Stoke & Staffordshire

Sneyd Pit disaster: Service marks 70th anniversary

A memorial service has been held to remember miners who died 70 years ago in a Stoke-on-Trent pit disaster.

In 1942, on New Year's Day, 57 men and boys were killed in an explosion at Sneyd Colliery in Burslem.

Miners did not usually work on 1 January because of an old superstition, but they had gone down the pit to help with the war effort.

The service took place on Sunday evening at Burslem's Holy Trinity Church, near the site of the disaster.

Permanent memorial

Stoke-on-Trent historian Mervyn Edwards, who has written a book about the subject, said: "These were men who died for their country.

"It was regarded as a safe pit - it was modernised, certainly by the 1920s.

"Unbelievably, on January 5th, there was a return of some 79% of the people who worked in the pit.

"It's an absolutely staggering statistic and shows immense loyalty."

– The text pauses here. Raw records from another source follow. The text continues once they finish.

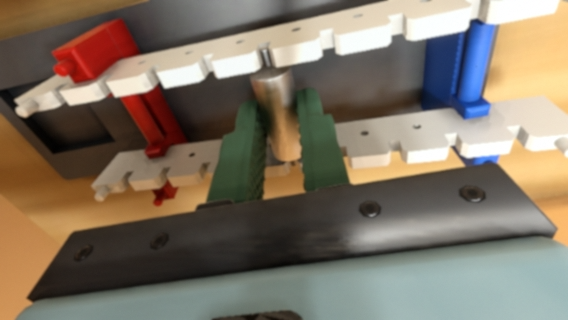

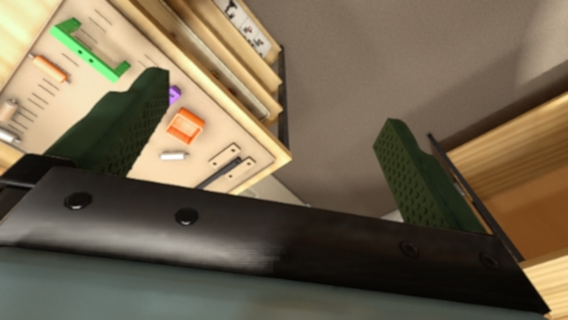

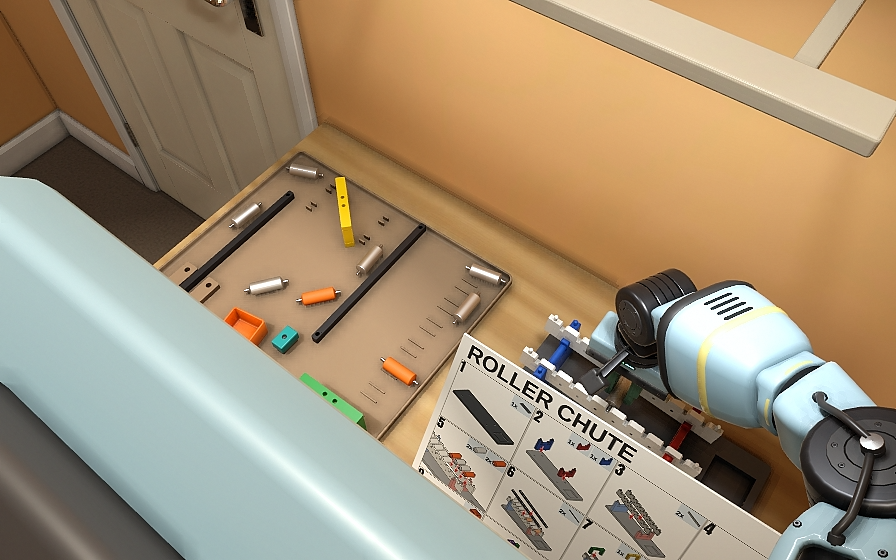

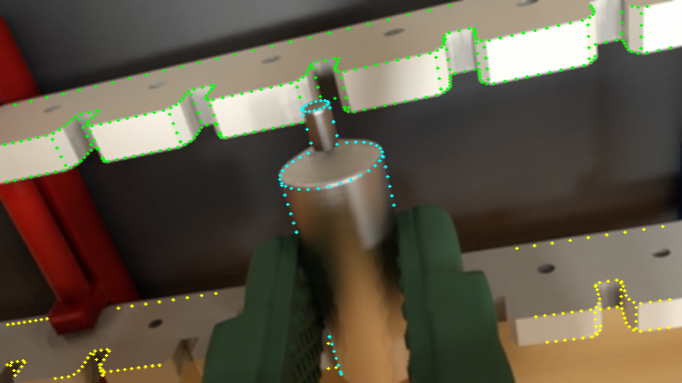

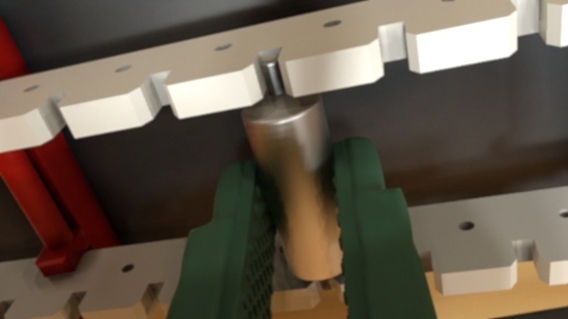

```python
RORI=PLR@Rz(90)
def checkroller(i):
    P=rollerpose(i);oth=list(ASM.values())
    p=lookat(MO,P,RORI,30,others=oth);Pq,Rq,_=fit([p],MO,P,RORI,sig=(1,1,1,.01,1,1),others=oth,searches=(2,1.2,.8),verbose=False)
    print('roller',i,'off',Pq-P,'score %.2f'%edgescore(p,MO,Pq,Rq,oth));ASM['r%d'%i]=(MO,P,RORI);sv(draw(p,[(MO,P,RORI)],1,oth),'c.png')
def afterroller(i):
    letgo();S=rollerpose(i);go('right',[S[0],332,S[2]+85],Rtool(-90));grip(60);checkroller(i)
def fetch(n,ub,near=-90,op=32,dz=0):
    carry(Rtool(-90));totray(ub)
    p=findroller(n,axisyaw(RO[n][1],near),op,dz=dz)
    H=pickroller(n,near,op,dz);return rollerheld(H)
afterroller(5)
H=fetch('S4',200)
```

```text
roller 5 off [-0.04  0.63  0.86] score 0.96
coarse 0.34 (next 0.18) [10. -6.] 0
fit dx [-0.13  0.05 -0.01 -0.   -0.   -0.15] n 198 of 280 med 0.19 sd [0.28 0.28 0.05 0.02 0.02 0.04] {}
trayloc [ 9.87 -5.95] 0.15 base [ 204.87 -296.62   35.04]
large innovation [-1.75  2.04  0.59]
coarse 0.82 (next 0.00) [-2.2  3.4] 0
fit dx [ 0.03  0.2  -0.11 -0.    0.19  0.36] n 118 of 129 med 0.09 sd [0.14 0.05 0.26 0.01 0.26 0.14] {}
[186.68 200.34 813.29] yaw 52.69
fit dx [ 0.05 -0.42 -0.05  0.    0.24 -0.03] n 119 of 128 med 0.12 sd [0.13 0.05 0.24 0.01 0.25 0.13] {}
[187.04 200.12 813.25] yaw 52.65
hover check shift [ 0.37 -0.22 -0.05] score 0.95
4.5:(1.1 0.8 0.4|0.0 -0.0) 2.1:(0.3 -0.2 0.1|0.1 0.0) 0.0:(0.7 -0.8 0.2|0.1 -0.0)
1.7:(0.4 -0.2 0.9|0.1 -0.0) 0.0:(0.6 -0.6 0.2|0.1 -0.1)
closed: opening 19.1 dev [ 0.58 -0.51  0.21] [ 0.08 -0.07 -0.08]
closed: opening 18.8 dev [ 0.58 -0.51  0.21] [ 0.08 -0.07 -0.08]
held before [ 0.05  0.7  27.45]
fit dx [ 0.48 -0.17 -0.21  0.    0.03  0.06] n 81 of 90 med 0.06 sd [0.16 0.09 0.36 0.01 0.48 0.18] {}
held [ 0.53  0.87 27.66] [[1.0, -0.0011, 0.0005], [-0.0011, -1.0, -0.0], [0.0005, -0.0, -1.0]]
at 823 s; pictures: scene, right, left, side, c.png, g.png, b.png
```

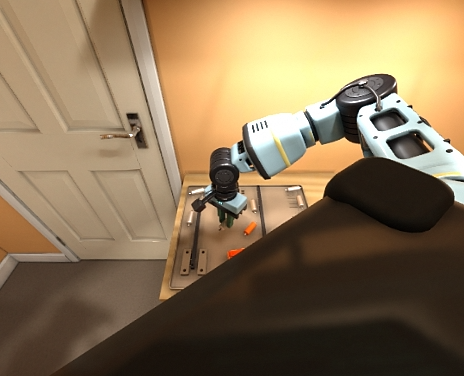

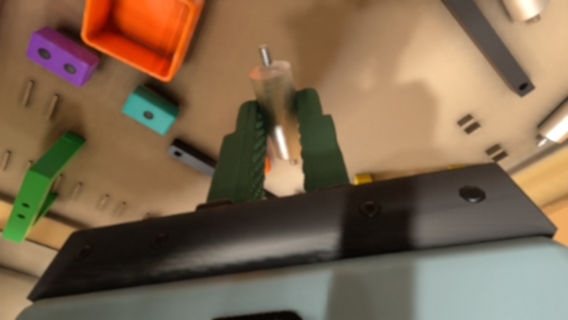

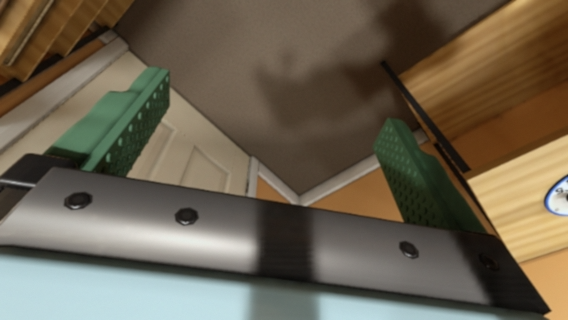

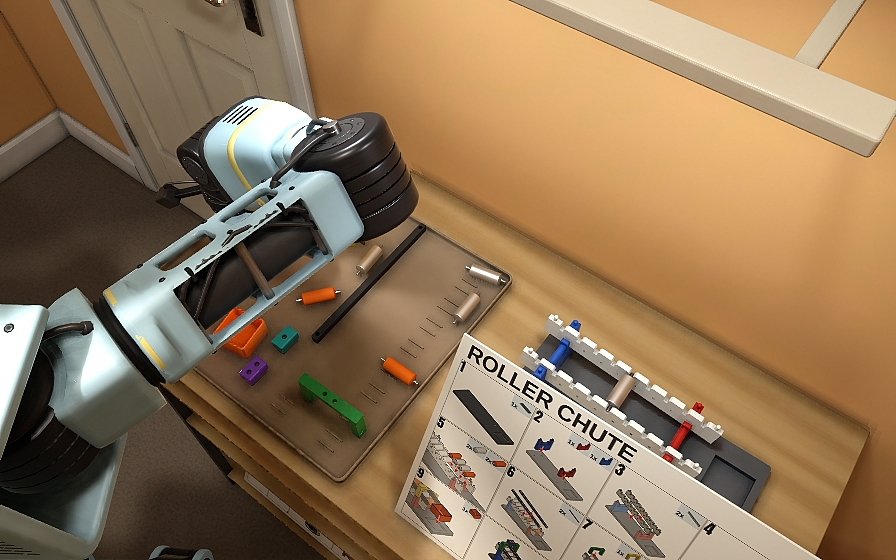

Historian Keith Meeson, himself a former miner, successfully campaigned for a permanent memorial for the 57 victims in Burslem town centre.

"In another generation it could be forgotten altogether," said Mr Meeson.

"So it's obviously important that we make a statement with the memorial in Burslem and the annual gathering of relatives and friends for what those men went through that day."